Part 1: Missions to India and China, 1829-1933

The late eighteenth century saw debates rage in England over the nature and purpose of missionary activity, leading to the formation of missionary bodies such as the Church Missionary Society. Such activity was closely followed north of the border and debates within the Church of Scotland proved to be just as intense. At the time it was felt that the time was not yet right for the Church of Scotland and there were already more pressing concerns within Scotland which needed to be dealt with. But, on a positive note, it was agreed that mission should be encouraged, both in other organisations and as an individual choice. Future engagement was not ruled out however and in 1824 the Church of Scotland resolved to enter the mission field.

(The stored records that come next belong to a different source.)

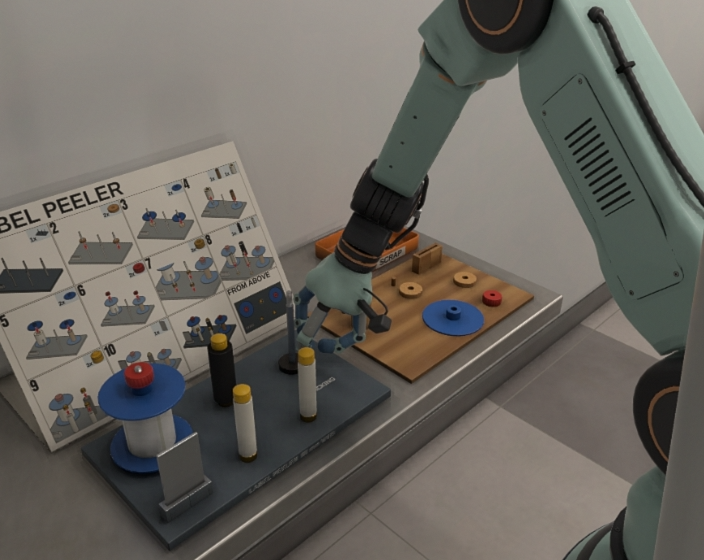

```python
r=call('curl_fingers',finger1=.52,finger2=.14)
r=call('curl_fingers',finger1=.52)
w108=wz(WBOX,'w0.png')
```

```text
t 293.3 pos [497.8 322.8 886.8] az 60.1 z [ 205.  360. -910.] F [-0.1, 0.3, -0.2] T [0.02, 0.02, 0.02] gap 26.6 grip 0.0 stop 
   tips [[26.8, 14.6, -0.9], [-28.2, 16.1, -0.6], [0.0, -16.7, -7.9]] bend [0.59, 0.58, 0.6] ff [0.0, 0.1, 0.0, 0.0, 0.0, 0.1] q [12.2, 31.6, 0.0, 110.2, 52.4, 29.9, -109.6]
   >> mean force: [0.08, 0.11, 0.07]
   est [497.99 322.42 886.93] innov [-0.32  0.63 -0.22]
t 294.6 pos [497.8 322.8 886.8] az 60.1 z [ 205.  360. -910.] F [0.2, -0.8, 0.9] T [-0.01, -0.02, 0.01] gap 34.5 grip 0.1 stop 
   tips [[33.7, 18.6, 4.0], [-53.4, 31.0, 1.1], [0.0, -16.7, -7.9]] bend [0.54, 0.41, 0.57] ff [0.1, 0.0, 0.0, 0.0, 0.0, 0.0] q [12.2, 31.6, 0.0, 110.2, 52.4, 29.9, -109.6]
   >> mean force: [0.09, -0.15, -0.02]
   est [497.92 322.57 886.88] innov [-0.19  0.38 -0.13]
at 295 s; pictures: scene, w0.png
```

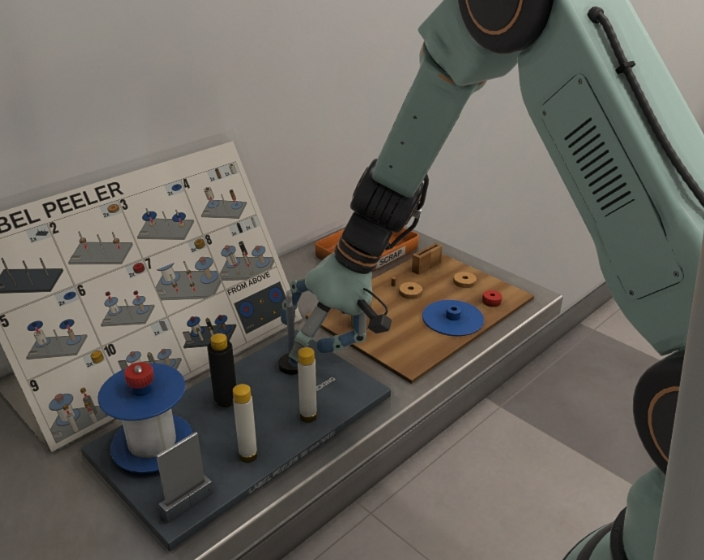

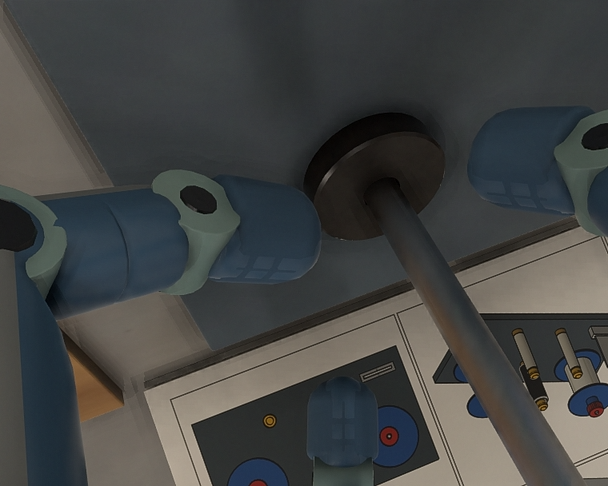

The first missionaries were sent to Bombay in 1829, to Calcutta in 1830, to Poona in 1834 and to Madras in 1837. It was decided that a key focus of the missionary strategy would be education and the creation of local schools.  The language of instruction was English. This attitude may be compared with Macaulay's minute on education of 1835. Debates over the development of a suitable curriculum and the scope and purpose of education were intense. The curriculum that ultimately came into being was influential both in helping determine the ideas of Indian nationalists and, interestingly, in challenging the educational system back in Britain. Much valuable medical work was also carried out. 

This early Indian material, NLS MSS 7530-7533, permits detailed investigation of a small but influential missionary society and can usefully be contrasted with the activities of the much larger Church Missionary Society. This allows investigation of the relationship between missionaries and colonial authority (both officially and unofficially; many East India Company employees were Scottish) and of the similarities and differences in evangelistic practice.

We publish letters from the pioneer missionaries, including Alexander Duff, John Wilson and John Anderson, addressed to the convenors, John Inglis (1824-1834) and Alexander Brunton (1834-1847). These manuscript letters, with the India letter book of the secretaries, can usefully be viewed in relation to the minutes and accounts of the Bombay Corresponding Board (1836-1886), and of the India Mission Committee (1839-1848). This allows investigation of individual missionary endeavour as well as the direction provided by committee. Missionary efforts were considerably hampered by the Disruption of the 1840s, for approximately 25 years. Material on Bombay dates back to 1827 - prior to the establishment of the mission - and there is also material relating to Cape Town, a major staging port for India.

A further wave of missionary activity was launched by the Church of Scotland in the second half of the nineteenth century, with missions in the Punjab in 1857, the Eastern Himalayas in 1870, Nyasaland in 1876, I'chang in China in 1878, Kenya in 1901 (taking over the work of the East Africa Scottish Mission) and Tanganyika in 1920 (taking over the work of the Berliner Missionsgesellschaft).

This is reflected in the second tranche of material, NLS MSS 7609-7611 and 7618-7620) which covers letters from missionaries operating in the Punjab, Bombay, Poona, Darjeeling, Calcutta and Madras, and in China. This material, again diffuse in structure, ranges in date from 1914 to 1933. Topics include the impact of World War One and the changing attitudes towards British rule in India. The letters can usefully be contrasted with those of the pioneers, and differences in policy, practice and theological motivation can be found.

Because of its compact nature, the Church of Scotland Missionary Archive is ideal for short projects on the roles and policies of missionaries, in major seats of Empire and in informal empire, as well as providing detailed material on daily life and relationships between Europeans and native inhabitants. Material on African missions will appear in later parts.